De um lado, volta às gravações o
carioca Carlos Lyra, 64, um de
seus principais formuladores.
"Sambalanço" despreza o rótulo
"bossa nova", preferindo a designação "sambalanço", que ele próprio utilizou no início dos anos 60
como numa dissidência mais gingada e politizada das linhas musicais de "amor, sorriso e flor".
De outro lado, rende-se ao termo "bossa nova" o sambista paulista Jair Rodrigues, 65, que nos 60
praticava sambalanço ao lado de
Elis Regina, ignorando como a
parceira os ingredientes de maciez de voz e violão inventados
por João Gilberto.
Seu CD se chama "A Bossa Nova por Jair Rodrigues". Tenta
adaptar sua interpretação trovejante à suavidade da bossa -e vice-versa.
Lyra reexamina a história: "O
sambalanço não foi uma dissidência, não.

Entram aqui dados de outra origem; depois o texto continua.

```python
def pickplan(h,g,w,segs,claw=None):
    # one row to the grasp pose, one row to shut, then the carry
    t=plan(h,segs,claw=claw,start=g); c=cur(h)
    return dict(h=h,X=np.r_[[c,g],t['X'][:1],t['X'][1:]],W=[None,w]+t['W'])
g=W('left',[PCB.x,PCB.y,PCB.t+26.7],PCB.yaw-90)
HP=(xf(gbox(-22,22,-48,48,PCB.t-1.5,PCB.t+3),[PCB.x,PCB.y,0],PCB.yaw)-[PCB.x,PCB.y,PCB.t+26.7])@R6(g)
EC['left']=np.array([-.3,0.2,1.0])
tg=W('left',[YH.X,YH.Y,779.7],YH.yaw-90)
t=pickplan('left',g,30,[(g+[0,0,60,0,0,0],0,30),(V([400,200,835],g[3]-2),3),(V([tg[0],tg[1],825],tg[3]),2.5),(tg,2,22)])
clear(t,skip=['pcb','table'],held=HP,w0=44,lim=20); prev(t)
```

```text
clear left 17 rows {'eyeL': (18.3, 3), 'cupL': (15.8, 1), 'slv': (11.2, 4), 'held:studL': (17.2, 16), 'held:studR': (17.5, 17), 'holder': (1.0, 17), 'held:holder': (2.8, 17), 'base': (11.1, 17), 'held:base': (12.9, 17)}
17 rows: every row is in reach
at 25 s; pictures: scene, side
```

Era apenas um acréscimo. As pessoas esquecem que
bossa nova é tudo -baião, samba, marchinha, samba-canção,
marcha-rancho".
Despista também as intenções
antigas, de artista ligado ao Centro Popular de Cultura da União
Nacional dos Estudantes (CPC-UNE). "O que eu fazia não tinha
intenção política. Isso aconteceu
mais na música "Influência do
Jazz", que era antiimperialista."
Jair relata sua distância inicial:
"Eu não era muito ligado à bossa,
via que era feita para ser uma coisa mais de exportação. Até cantava, mas ao meu modo".
"Gostava da forma de cantar de
João, mas achava que a maioria
das bossas que foram para fora foram completamente jazzificadas", completa Jair, em defesa implícita da "pureza" da "música
popular brasileira".
Embora em campos opostos,
Lyra e Jair chegam ao mesmo
ponto: a preocupação, no início
dos anos 60, com a "jazzificação"
-ou seja, a internacionalização- da música brasileira.

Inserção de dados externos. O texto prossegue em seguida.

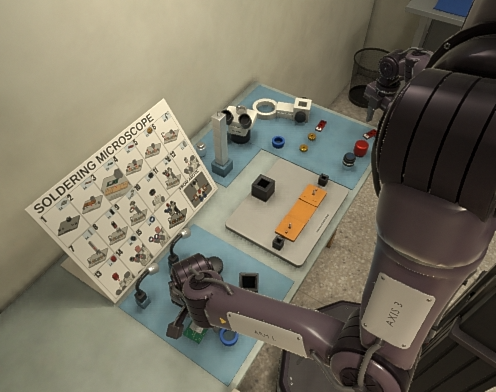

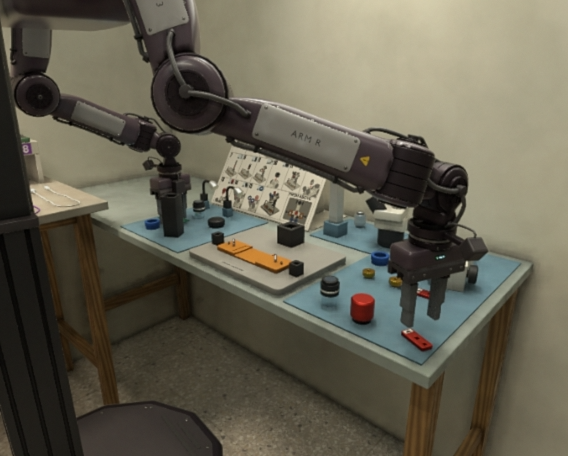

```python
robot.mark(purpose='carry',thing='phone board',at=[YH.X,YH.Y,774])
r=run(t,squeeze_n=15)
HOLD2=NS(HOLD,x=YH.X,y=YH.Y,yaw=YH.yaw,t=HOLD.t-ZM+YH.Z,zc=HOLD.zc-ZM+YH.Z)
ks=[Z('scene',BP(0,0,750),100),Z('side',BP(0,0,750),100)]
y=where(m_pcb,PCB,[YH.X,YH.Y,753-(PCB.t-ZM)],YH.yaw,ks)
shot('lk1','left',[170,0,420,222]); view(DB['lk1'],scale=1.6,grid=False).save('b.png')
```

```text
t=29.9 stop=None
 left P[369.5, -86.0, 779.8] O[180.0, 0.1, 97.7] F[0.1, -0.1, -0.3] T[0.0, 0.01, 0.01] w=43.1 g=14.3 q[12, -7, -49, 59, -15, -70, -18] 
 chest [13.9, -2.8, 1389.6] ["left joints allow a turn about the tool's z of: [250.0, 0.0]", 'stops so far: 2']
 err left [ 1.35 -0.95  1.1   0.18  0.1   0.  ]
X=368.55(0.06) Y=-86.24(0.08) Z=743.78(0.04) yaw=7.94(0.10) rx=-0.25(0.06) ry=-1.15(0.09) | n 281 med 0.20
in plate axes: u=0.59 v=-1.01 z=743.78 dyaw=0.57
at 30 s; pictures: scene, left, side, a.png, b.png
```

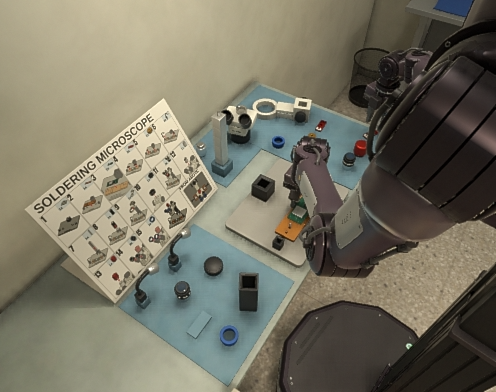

Cantando bossas de punho próprio (no caso de Lyra) ou dos pilares do movimento, como Tom Jobim e Vinicius de Moraes (no caso de Jair), hoje eles voltam à bossa em registros dissonantes.
Segundo Lyra: "Eu não vejo
uma cristalização da bossa, mas
uma modernização. Não penso
em me modernizar. Cheguei a
uma idade em que tenho de aceitar aquilo que parte de mim espontaneamente".

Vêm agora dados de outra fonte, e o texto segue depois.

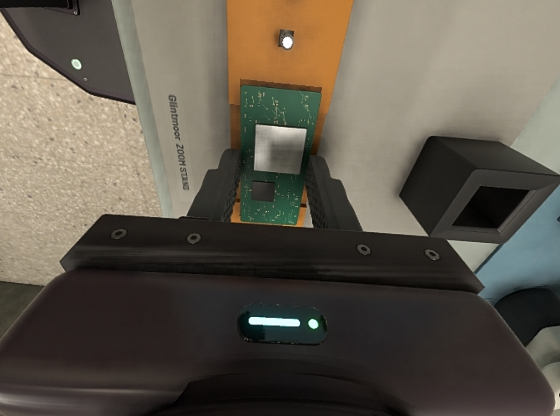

Para Jair: "Usei teclado, baixo,
bateria, violão e acordeom. Queria cavaco, mas os arranjadores
não deixaram. A idéia era infringir todas as regras da bossa nova,
fazer mais ao meu estilo".
Se os embates ideológicos em
torno da bossa hoje são ociosos, é
Lyra quem toma a palavra para
falar de presente e futuro:
"De uma maneira geral, hoje me
sinto à margem. Sou marginal, no
bom e no mau sentido. Mas hoje
não sou eu que estou com problemas, é a indústria fonográfica".
"Tenho impressão que meu CD
é um dos últimos que vão existir.
O modo de fazer vai mudar muito. É o final dos tempos, né?"
Soluções ele diz não vislumbrar.
"O CD vai acabar, sei lá o que vai
acontecer depois. Meu problema
é fazer música, não quero saber se
ouvida por satélite ou internet."
Por enquanto, aproveita o "fim
dos tempos" veiculando seu
"Sambalanço" independente pela
distribuidora da Trama -a gravadora de Jair Rodrigues.
(PAS)
SAMBALANÇO - Disco de Carlos Lyra.
Lançamento: MCK/Distribuidora
Independente. Quanto: R$ 30, em média.
A BOSSA NOVA POR JAIR RODRIGUES
- Disco de Jair Rodrigues. Lançamento:
Trama. Quanto: R$ 30, em média.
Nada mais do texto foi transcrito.